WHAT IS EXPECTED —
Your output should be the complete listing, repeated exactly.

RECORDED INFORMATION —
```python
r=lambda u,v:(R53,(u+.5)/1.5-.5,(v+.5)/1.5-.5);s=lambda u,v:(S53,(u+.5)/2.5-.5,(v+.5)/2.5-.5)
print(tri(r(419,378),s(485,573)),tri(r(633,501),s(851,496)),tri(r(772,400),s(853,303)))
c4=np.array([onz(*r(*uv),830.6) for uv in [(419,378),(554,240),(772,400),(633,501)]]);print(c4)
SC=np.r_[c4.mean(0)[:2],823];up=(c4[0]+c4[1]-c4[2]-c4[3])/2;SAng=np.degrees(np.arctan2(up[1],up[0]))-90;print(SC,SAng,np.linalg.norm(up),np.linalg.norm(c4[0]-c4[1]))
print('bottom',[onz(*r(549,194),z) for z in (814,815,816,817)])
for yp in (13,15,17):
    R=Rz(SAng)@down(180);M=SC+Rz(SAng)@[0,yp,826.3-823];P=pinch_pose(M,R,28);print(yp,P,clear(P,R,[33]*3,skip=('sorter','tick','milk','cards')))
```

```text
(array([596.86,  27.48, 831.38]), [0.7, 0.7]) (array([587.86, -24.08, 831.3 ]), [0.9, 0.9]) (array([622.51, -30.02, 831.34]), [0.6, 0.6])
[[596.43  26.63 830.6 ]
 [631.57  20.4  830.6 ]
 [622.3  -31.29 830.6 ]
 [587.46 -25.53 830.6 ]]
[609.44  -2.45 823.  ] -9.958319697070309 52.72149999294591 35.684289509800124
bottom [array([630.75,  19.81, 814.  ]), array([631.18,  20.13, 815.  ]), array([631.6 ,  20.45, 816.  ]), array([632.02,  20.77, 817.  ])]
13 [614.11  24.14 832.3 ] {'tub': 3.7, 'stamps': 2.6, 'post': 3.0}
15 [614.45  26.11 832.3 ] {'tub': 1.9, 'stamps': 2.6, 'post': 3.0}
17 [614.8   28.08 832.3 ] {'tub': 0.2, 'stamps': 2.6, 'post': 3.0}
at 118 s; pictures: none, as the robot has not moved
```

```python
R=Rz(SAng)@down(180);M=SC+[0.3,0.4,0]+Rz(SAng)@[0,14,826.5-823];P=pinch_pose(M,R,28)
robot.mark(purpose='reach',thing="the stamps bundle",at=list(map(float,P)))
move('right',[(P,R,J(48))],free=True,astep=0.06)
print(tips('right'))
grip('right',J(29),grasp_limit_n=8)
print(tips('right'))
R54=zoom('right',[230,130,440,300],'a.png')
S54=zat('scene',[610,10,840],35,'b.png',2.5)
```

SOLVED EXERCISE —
```python
r=lambda u,v:(R53,(u+.5)/1.5-.5,(v+.5)/1.5-.5);s=lambda u,v:(S53,(u+.5)/2.5-.5,(v+.5)/2.5-.5)
print(tri(r(419,378),s(485,573)),tri(r(633,501),s(851,496)),tri(r(772,400),s(853,303)))
c4=np.array([onz(*r(*uv),830.6) for uv in [(419,378),(554,240),(772,400),(633,501)]]);print(c4)
SC=np.r_[c4.mean(0)[:2],823];up=(c4[0]+c4[1]-c4[2]-c4[3])/2;SAng=np.degrees(np.arctan2(up[1],up[0]))-90;print(SC,SAng,np.linalg.norm(up),np.linalg.norm(c4[0]-c4[1]))
print('bottom',[onz(*r(549,194),z) for z in (814,815,816,817)])
for yp in (13,15,17):
    R=Rz(SAng)@down(180);M=SC+Rz(SAng)@[0,yp,826.3-823];P=pinch_pose(M,R,28);print(yp,P,clear(P,R,[33]*3,skip=('sorter','tick','milk','cards')))
```

```text
(array([596.86,  27.48, 831.38]), [0.7, 0.7]) (array([587.86, -24.08, 831.3 ]), [0.9, 0.9]) (array([622.51, -30.02, 831.34]), [0.6, 0.6])
[[596.43  26.63 830.6 ]
 [631.57  20.4  830.6 ]
 [622.3  -31.29 830.6 ]
 [587.46 -25.53 830.6 ]]
[609.44  -2.45 823.  ] -9.958319697070309 52.72149999294591 35.684289509800124
bottom [array([630.75,  19.81, 814.  ]), array([631.18,  20.13, 815.  ]), array([631.6 ,  20.45, 816.  ]), array([632.02,  20.77, 817.  ])]
13 [614.11  24.14 832.3 ] {'tub': 3.7, 'stamps': 2.6, 'post': 3.0}
15 [614.45  26.11 832.3 ] {'tub': 1.9, 'stamps': 2.6, 'post': 3.0}
17 [614.8   28.08 832.3 ] {'tub': 0.2, 'stamps': 2.6, 'post': 3.0}
at 118 s; pictures: none, as the robot has not moved
```

```python
R=Rz(SAng)@down(180);M=SC+[0.3,0.4,0]+Rz(SAng)@[0,14,826.5-823];P=pinch_pose(M,R,28)
robot.mark(purpose='reach',thing="the stamps bundle",at=list(map(float,P)))
move('right',[(P,R,J(48))],free=True,astep=0.06)
print(tips('right'))
grip('right',J(29),grasp_limit_n=8)
print(tips('right'))
R54=zoom('right',[230,130,440,300],'a.png')
S54=zat('scene',[610,10,840],35,'b.png',2.5)
```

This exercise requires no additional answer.